How to learn about health studies for you
If you’ve been diagnosed with cancer or another disease, medical researchers need you.
Patients can choose to add their name and medical information to a “disease registry,” a secure database of people who suffer from a particular disease. Together, they form a cohort or group that researchers can learn from over time in the hopes of finding cures.
It’s also useful for patients, who can learn about clinical trials starting up in their area for which they might be eligible.
A registry is useful for researchers such as data scientists, who can “crunch the numbers” and identify possible patterns or causes of disease.
Hundreds of voluntary patient registries exist for every type of condition — from cancer, diabetes and cystic fibrosis, to heart disease, arthritis and Alzheimer’s disease. Some registries are federally funded, while others are funded by nonprofits or healthcare facilities.
NIH lists dozens of patient registries on its website at http://bit.ly/all-registries.
With all the news about privacy violations and hacked websites, some people may be reluctant to supply their medical information for an online database. However, all data is stripped of personal information and all medical information is stored on secure databases.
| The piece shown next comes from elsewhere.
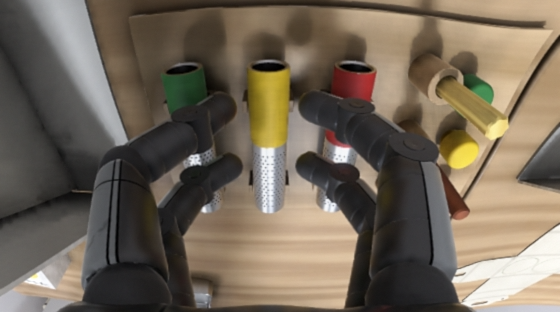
In addition, “Usually, a federally-funded registry has a very limited list of individuals (registry coordinators) who may have access to participants’ personal, identifying information,” NIH notes on its website.
How it works
Patients sign up on a website, filling in their medical information in an easy-to-use form. You’re typically asked a few questions about your medical history, so keep documents and test results on hand to be as specific as possible.
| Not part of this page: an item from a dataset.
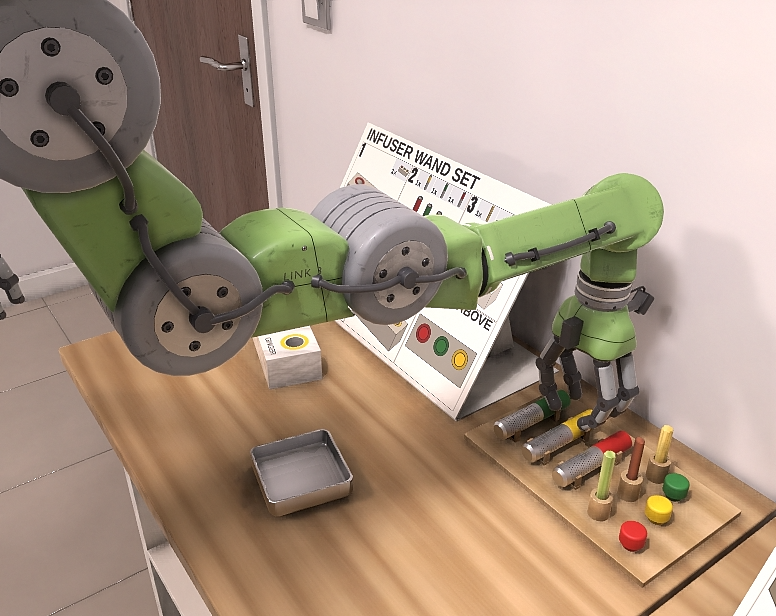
Once you’re signed up, expect to receive emails from the registry. Periodically you may be asked to complete additional surveys or update health information.
The registry coordinators may ask you to update your medical information or let them know if, for instance, you’ve had a cancer recurrence. They may simply keep you up to date on the current research on your disease or the status of the registry.
Participation is voluntary, and you can always withdraw your name.
A wider net
Disease registries may hasten a cure to chronic conditions or fatal diseases.
“We want to build a resource that many different investigators will use to try to [answer] questions as quickly as possible,” Mark Robson, MD, co-founder of Prospective Registry of Multi-Plex Testing (PROMPT), told the American Association for Cancer Research in 2014, when he helped launch the registry for patients whose genes are predisposed to certain cancers.
Many researchers hope these registries will save lives.
“To try to get the answers in a meaningful timeframe, we have to throw a much, much wider net and make [studies] available to a much, much broader group of people,” he said.